Since making a major critical comeback with 2000’s If I Could Only Fly, Merle Haggard has been on an impressive hot streak, tempering his plain-spoken but graceful songwriting with a lifetime’s fill of wisdom. His latest album, I Am What I Am, continues in this same vein, with the country music stalwart at his most contemplative and confessional.
For Haggard, this portrait of the artist as an aged man is also something of a challenge, as it often plays against his strengths. As songs like “Mexican Bands” and the fantastic “Oil Tanker Train” make clear, his best compositions are those that incorporate his distinctive point of view and mastery of working-class vernacular into compelling, self-contained narratives. He simply doesn’t do more personal songs as well: He lapses into sentimentality on the title track, and opener “I’ve Seen It Go Away” is a didactic bit of hand-wringing that doesn’t grieve for what’s been lost so much as it fears change.
For a songwriter of Haggard’s peerless caliber, this is a matter of hairsplitting, since second-tier Haggard songs still trump the majority of what Nashville’s current crop of A-list songwriters can come up with on their best days. If “Bad Actor” and “Down at the End of the Road” are perhaps a bit too deliberately self-conscious, they nonetheless demonstrate Haggard’s attention to greater themes in his work, and I Am What I Am is a cohesive, focused set.

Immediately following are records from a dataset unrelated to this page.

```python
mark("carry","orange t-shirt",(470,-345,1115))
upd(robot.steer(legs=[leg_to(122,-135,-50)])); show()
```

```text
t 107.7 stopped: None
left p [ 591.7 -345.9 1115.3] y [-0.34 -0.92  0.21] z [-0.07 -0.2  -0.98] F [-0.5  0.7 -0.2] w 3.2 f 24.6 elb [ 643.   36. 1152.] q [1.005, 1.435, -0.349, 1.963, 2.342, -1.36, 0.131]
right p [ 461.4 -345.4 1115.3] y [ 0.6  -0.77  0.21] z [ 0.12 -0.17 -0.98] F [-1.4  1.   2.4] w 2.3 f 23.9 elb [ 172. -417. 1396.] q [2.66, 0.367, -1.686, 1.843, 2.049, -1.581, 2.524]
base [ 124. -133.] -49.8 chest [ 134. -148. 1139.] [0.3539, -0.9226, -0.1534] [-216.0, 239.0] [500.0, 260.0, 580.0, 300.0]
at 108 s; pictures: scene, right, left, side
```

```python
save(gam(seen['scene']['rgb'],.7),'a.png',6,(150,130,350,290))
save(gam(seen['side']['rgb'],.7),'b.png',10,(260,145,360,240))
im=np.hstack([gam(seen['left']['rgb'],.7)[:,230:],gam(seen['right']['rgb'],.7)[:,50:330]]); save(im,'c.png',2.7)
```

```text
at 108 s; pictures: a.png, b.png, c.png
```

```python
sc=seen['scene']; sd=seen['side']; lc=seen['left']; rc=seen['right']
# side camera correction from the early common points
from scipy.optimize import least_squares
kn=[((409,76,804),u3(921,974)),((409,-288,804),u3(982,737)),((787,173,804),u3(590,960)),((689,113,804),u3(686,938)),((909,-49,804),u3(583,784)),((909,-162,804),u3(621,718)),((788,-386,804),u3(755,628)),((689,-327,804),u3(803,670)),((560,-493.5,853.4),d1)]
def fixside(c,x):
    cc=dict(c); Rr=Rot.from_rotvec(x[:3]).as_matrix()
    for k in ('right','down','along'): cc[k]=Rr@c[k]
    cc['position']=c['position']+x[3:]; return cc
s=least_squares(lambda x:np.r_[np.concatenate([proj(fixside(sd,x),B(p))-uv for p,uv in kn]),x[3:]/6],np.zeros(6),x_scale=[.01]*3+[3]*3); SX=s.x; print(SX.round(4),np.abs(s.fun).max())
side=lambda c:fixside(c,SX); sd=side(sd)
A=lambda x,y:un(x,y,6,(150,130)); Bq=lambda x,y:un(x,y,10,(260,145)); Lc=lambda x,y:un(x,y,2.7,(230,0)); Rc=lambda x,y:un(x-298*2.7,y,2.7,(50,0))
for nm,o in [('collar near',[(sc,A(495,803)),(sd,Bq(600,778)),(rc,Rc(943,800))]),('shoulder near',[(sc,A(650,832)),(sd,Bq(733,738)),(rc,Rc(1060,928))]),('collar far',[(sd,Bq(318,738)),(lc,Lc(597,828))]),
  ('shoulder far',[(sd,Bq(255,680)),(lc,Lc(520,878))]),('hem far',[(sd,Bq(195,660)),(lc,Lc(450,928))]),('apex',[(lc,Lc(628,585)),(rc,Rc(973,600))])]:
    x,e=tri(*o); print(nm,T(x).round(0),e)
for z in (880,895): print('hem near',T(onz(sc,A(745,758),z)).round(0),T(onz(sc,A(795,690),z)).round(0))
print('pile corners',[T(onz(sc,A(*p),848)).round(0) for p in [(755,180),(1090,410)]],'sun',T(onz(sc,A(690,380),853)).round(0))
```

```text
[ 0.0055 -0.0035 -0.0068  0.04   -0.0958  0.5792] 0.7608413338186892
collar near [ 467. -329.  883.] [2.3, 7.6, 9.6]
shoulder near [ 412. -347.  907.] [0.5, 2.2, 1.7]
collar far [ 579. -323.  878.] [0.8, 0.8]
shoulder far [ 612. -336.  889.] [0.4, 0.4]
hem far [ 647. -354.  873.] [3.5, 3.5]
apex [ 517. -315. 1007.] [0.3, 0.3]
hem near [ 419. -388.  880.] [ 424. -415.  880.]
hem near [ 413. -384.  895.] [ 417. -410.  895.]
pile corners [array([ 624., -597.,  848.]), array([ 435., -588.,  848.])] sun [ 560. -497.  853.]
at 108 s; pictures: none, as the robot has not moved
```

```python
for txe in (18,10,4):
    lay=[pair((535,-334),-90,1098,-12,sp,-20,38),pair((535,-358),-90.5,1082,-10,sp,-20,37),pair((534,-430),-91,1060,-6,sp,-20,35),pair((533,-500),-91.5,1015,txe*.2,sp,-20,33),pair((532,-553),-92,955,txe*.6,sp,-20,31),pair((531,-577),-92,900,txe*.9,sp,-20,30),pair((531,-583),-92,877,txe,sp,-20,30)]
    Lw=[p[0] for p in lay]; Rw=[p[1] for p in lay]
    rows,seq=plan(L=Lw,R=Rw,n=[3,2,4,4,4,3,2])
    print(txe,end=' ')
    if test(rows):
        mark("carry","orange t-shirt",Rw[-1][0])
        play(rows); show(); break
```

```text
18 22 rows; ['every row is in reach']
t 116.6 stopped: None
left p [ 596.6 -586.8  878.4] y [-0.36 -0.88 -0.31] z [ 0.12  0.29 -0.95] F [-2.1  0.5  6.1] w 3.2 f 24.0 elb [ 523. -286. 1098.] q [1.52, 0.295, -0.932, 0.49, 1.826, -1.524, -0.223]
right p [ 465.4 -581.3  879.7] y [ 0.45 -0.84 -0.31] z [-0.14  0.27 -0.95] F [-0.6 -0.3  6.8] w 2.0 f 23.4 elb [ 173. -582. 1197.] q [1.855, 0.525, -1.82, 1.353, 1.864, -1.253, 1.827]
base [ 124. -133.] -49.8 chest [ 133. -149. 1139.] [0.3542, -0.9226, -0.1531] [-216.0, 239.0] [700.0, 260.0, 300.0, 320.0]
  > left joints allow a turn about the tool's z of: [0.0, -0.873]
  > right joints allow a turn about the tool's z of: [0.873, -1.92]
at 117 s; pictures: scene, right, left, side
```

Age has given the lower register of Haggard’s honeyed baritone a rich, textured rumble, and that fits well with most of the songs on I Am What I Am. But on his performances of “Stranger in the City” and “Pretty When It’s New,” there’s no getting around the fact that Haggard’s voice, one of the most underrated instruments in country music, has lost a good deal of its power and authority. To compensate, the arrangements never push very hard. There are some traditional country ballads and some flourishes of Dixieland-style jazz that give character to the album’s production, but the overall collection comes across as slight, even fragile. That may not be the way most country music fans think of Haggard, but it makes I Am What I Am an honest reflection of who he has become in his twilight years.